Contra ti, contra ti solo pequé, cometí la maldad en tu presencia. En la sentencia tendrás razón, en el juicio resultarás inocente. Mira, en la culpa nací, pecador me concibió mi madre. Te gusta un corazón sincero, y en mi interior me inculcas sabiduría.
A estas alturas, el pecador ya se ha acusado ampliamente y vemos como comienza a asomar, de entre las tinieblas del pecado, la blancura del alma perdonada.
Rocíame con el hisopo: quedaré limpio; lávame: quedaré más blanco que la nieve.
Decirle a Dios: «Harás eso…», ya es un acto de confianza.

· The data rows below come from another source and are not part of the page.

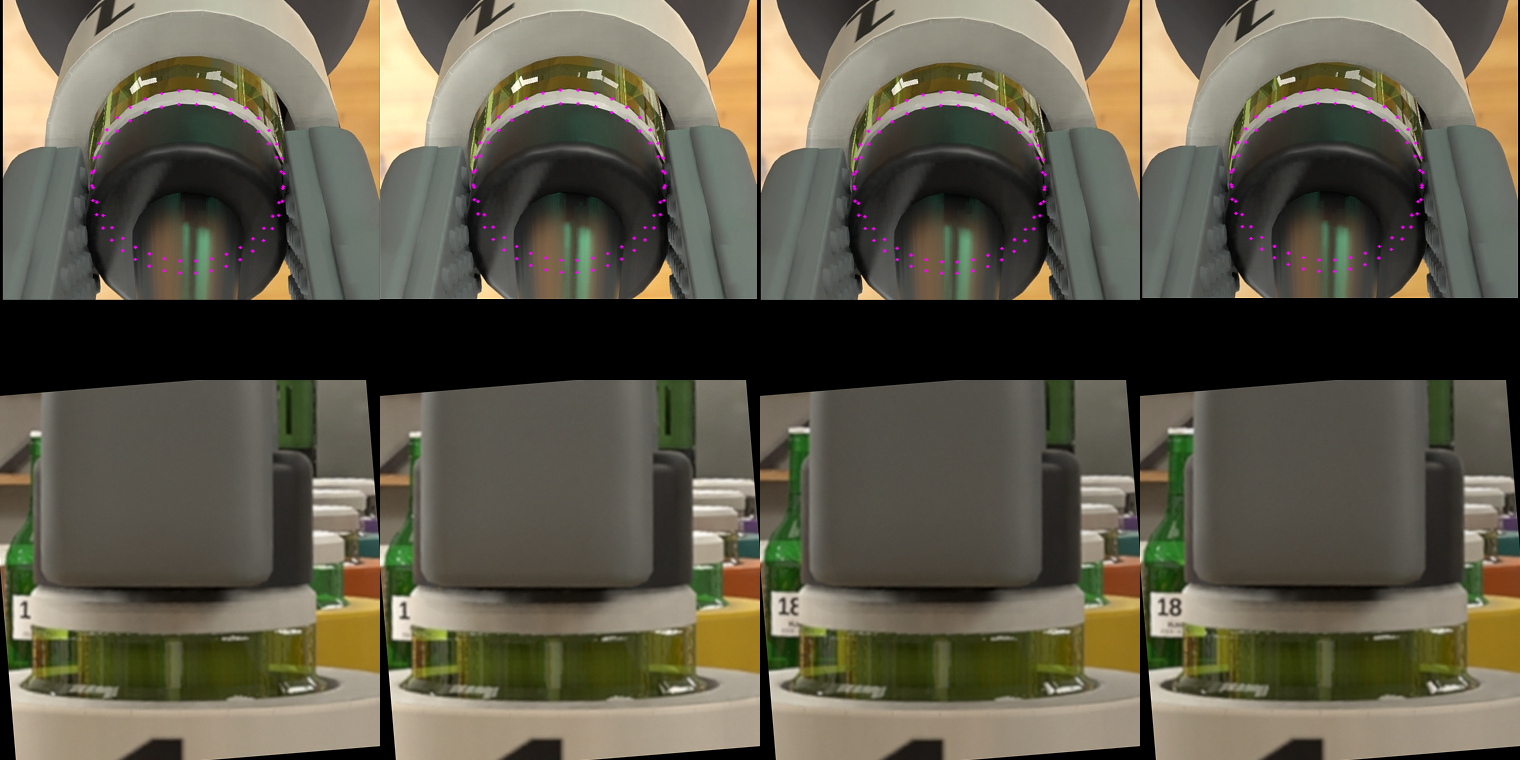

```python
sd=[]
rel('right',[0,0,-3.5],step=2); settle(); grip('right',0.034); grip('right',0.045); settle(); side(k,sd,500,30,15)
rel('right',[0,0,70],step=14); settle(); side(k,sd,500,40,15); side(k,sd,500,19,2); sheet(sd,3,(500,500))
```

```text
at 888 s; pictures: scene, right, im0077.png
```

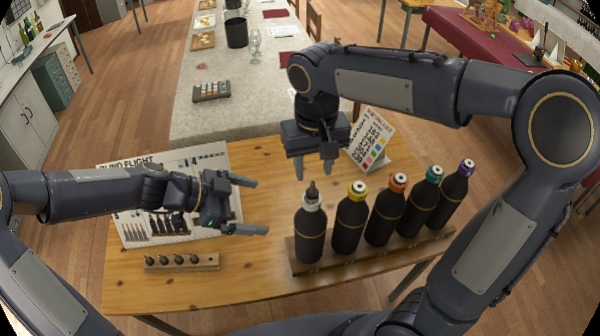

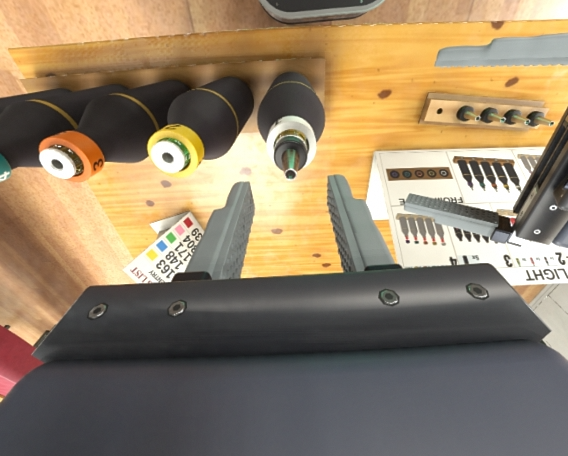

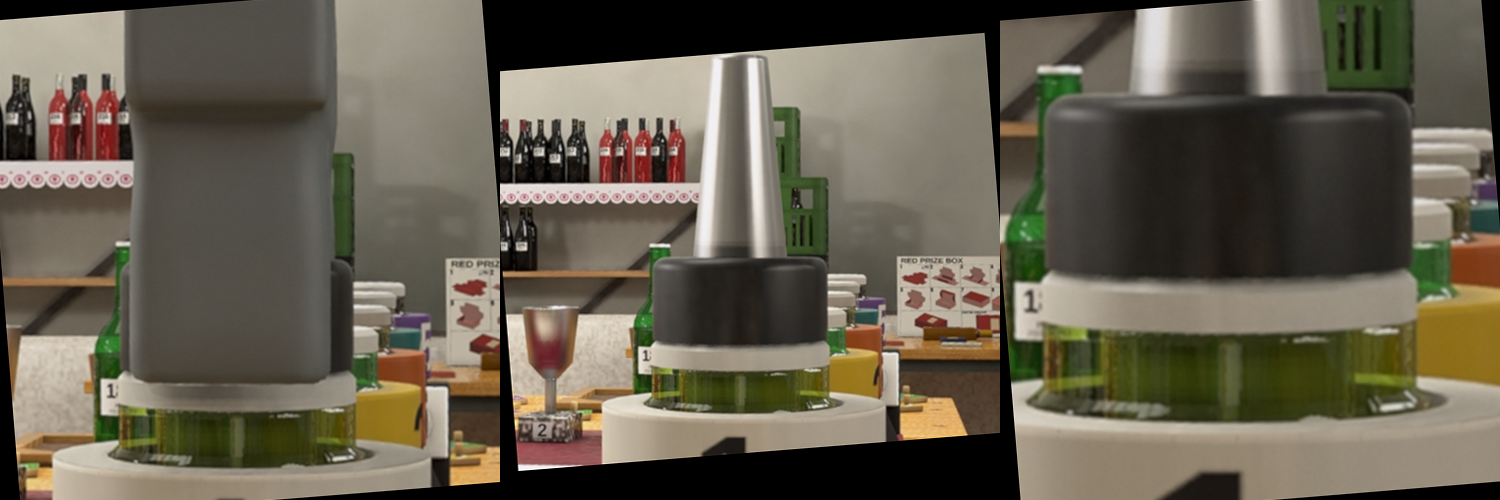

Es decirle: «Vencerás mi pecado con tu misericordia y me volveré más albo que la nieve. Me aspergerás con hisopo y quedaré limpio, de una blancura resplandeciente, casi capaz de herir la vista».
El cerdo, el nauseabundo, ahora está perfumado como una flor. Es el perdón de Dios que ha bajado sobre él.
«Borra en mí toda culpa»
Hazme oír el gozo y la alegría, que se alegren los huesos quebrantados. Aparta de mi pecado tu vista, borra en mí toda culpa.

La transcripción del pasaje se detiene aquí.